Taking pleasure in who I am right now isn’t something I’ve thought much about. I take pleasure in the person I’m becoming. I forgot that there really is a person I am right now.
“Can you do it?” Ryan continues. “If it seems difficult, that’s no surprise. In fact, I once read that the most frequent question to Ann Landers was, ‘What’s wrong with me?’
“Because we see ourselves as endless self-help projects, we’re constantly holding ourselves up to impossibly perfectionistic standards in everything from relationships to body shape to clothes-washing. And there’s no good reason for it. The truth is, our imperfections and inconsistencies, our messy closets and unmade beds, are just incidental parts of our wonderful, fulfilling lives.”
Did you hear that? Our imperfections make us who we are. I’m not intentionally mean or forgetful or unorganized or flat-chested or someone for whom belly skin is an issue. I don’t mean to forget to call someone back or send an email or take out the garbage or pay a bill. Generally speaking, I’m a nice person. I’m a good person. Chances are, you are, too.
This year, I’m adopting M.J. Ryan’s philosophy. I guess you could say I’m resolving to make no resolutions. Like the Rush song says, “If you choose not to decide, you still have made a choice.” If I choose in 2008 to change something about myself, which no doubt I will, I will do it because I want to and not because of a date on a calendar or because everyone else is doing it.

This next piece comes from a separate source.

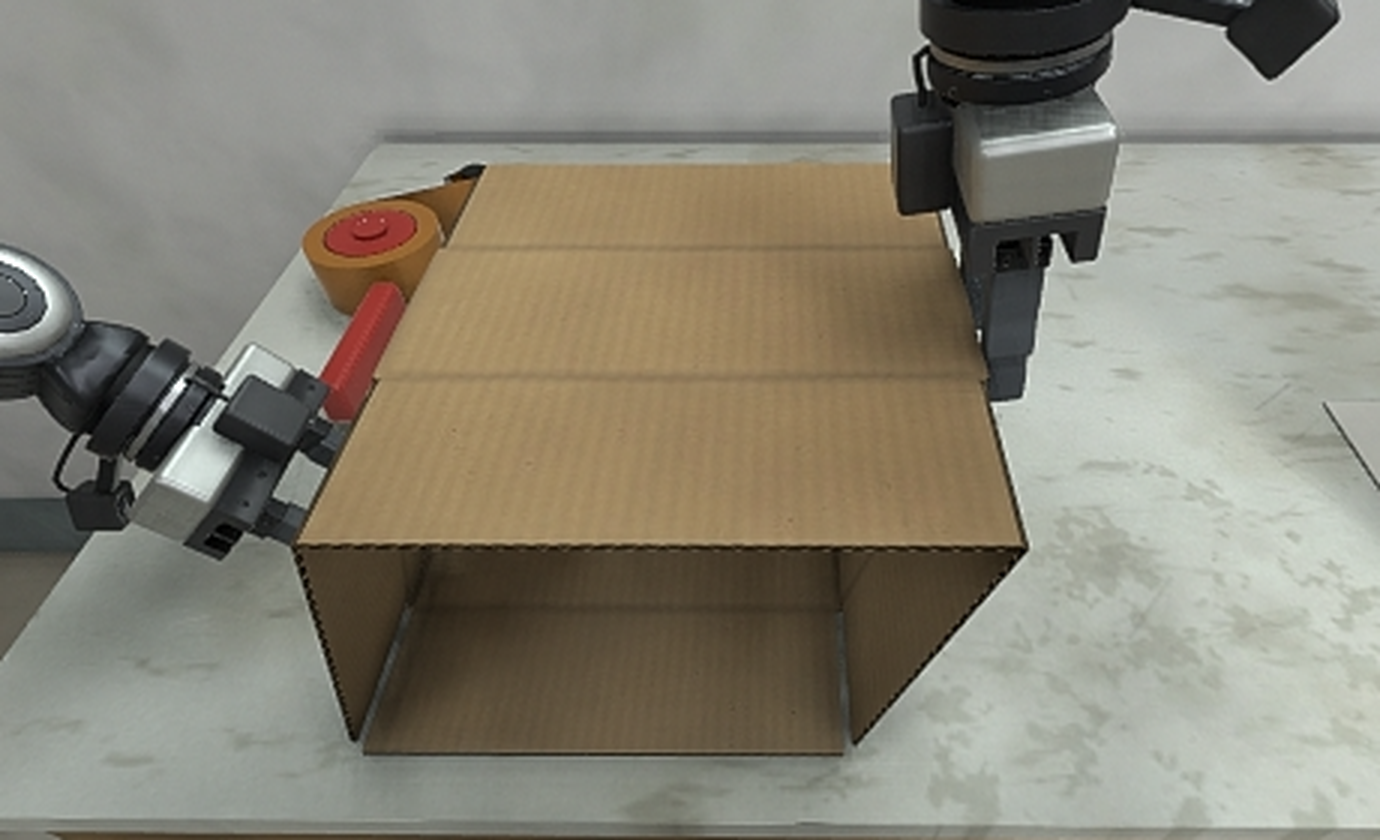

Are you making a resolution? Post a comment. Let us know if you are or are not, what it is or is not, or if you are, like me, going to breathe deep and get to know the you you are now.
Here’s Ryan’s advice on “How to say no to perfection.” It made me smile last night and took a huge load off my shoulders:
Take a break: For a full month, do nothing to improve yourself.

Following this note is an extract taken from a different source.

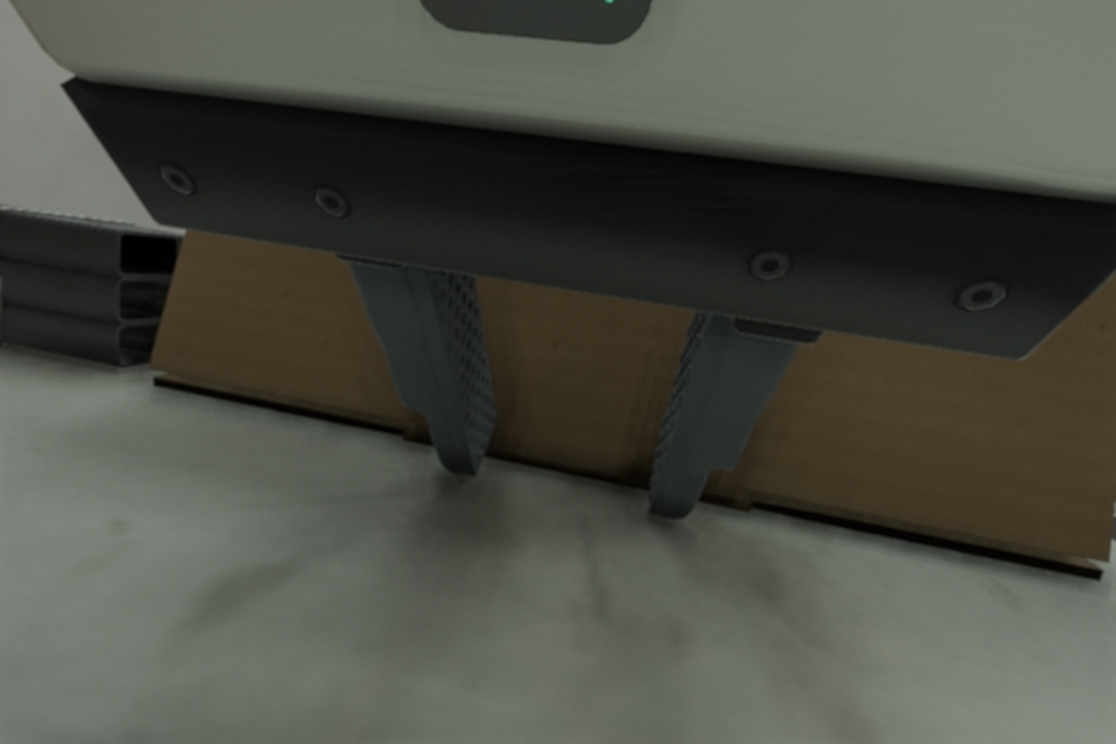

Make a mistake: Try a small, intentional slip-up – on purpose – and notice what happens. Don’t call back the moment you said you would. When you do call, apologize and ask how you can help now. Leave the house a mess before having guests, and then check in with yourself after the party. Did everybody have fun even though you aren’t perfect?
High-five yourself: At the end of the day, notice at least three things you did well and say, “Good job.”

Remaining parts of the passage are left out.